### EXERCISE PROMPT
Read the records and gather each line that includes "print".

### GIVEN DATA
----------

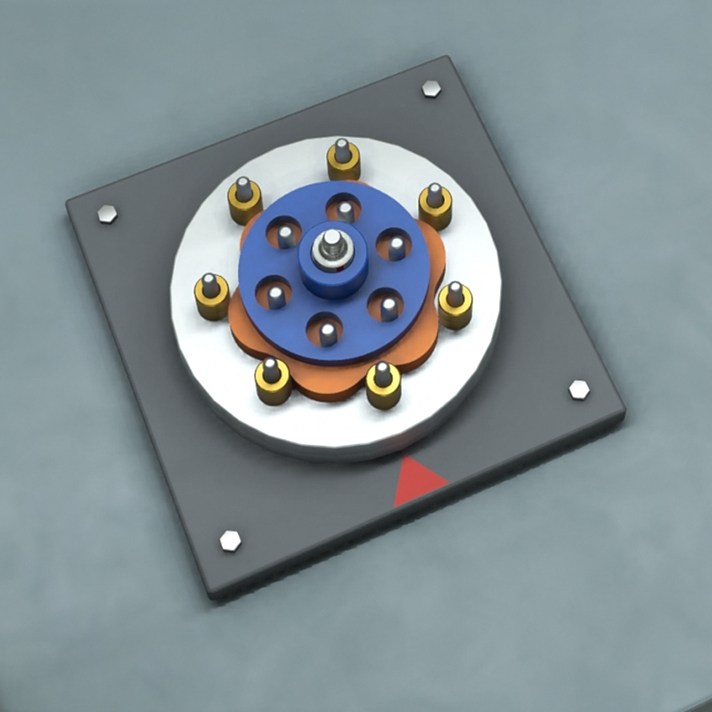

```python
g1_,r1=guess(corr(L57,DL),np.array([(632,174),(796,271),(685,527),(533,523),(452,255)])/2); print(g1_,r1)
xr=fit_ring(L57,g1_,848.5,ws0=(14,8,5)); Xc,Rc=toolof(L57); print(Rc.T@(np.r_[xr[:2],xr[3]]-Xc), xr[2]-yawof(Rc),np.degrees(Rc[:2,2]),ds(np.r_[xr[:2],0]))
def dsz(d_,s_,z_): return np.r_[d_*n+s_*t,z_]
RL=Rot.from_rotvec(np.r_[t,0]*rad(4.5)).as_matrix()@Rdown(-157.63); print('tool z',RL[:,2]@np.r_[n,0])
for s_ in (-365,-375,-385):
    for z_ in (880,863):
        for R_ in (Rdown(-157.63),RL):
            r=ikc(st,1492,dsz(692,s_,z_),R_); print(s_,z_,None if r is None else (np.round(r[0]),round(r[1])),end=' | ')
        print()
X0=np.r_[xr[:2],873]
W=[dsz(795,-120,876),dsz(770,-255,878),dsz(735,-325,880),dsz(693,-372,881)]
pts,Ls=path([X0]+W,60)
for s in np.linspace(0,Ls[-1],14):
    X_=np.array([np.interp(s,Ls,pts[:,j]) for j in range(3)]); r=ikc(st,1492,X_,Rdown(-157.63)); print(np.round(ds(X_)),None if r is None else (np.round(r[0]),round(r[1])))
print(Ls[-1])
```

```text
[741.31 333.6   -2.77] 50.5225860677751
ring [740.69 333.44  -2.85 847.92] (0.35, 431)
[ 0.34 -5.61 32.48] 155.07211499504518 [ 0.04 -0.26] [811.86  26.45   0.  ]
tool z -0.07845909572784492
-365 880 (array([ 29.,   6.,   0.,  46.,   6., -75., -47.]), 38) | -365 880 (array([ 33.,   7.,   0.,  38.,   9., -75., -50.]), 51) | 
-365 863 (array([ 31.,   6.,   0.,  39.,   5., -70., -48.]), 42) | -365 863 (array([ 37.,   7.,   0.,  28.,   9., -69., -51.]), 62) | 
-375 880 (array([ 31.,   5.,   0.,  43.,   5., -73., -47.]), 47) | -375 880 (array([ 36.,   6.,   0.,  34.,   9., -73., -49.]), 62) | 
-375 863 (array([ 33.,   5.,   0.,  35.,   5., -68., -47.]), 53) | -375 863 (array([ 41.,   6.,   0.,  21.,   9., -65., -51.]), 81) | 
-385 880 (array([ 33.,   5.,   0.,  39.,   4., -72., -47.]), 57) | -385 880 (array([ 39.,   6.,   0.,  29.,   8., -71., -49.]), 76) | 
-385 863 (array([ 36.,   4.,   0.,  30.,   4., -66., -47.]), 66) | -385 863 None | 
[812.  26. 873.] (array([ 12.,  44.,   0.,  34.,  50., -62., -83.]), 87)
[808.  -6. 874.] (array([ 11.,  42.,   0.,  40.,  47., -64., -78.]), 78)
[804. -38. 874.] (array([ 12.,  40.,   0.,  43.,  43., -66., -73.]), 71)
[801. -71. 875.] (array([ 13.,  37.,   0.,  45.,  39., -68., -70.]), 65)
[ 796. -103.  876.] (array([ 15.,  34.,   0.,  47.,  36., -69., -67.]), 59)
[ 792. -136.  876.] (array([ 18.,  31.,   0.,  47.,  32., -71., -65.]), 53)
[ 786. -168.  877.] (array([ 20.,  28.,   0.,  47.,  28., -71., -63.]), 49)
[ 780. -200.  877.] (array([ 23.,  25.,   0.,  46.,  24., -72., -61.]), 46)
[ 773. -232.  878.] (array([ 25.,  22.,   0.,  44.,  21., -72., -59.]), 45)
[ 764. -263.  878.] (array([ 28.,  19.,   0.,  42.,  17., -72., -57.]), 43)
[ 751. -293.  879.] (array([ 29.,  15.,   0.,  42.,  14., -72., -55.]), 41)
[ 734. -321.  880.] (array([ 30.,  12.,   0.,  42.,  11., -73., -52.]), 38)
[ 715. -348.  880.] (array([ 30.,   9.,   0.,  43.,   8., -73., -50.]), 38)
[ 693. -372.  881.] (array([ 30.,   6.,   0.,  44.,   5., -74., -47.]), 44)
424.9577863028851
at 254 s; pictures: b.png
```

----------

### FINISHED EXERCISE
g1_,r1=guess(corr(L57,DL),np.array([(632,174),(796,271),(685,527),(533,523),(452,255)])/2); print(g1_,r1)
xr=fit_ring(L57,g1_,848.5,ws0=(14,8,5)); Xc,Rc=toolof(L57); print(Rc.T@(np.r_[xr[:2],xr[3]]-Xc), xr[2]-yawof(Rc),np.degrees(Rc[:2,2]),ds(np.r_[xr[:2],0]))
RL=Rot.from_rotvec(np.r_[t,0]*rad(4.5)).as_matrix()@Rdown(-157.63); print('tool z',RL[:,2]@np.r_[n,0])
            r=ikc(st,1492,dsz(692,s_,z_),R_); print(s_,z_,None if r is None else (np.round(r[0]),round(r[1])),end=' | ')
        print()
    X_=np.array([np.interp(s,Ls,pts[:,j]) for j in range(3)]); r=ikc(st,1492,X_,Rdown(-157.63)); print(np.round(ds(X_)),None if r is None else (np.round(r[0]),round(r[1])))
print(Ls[-1])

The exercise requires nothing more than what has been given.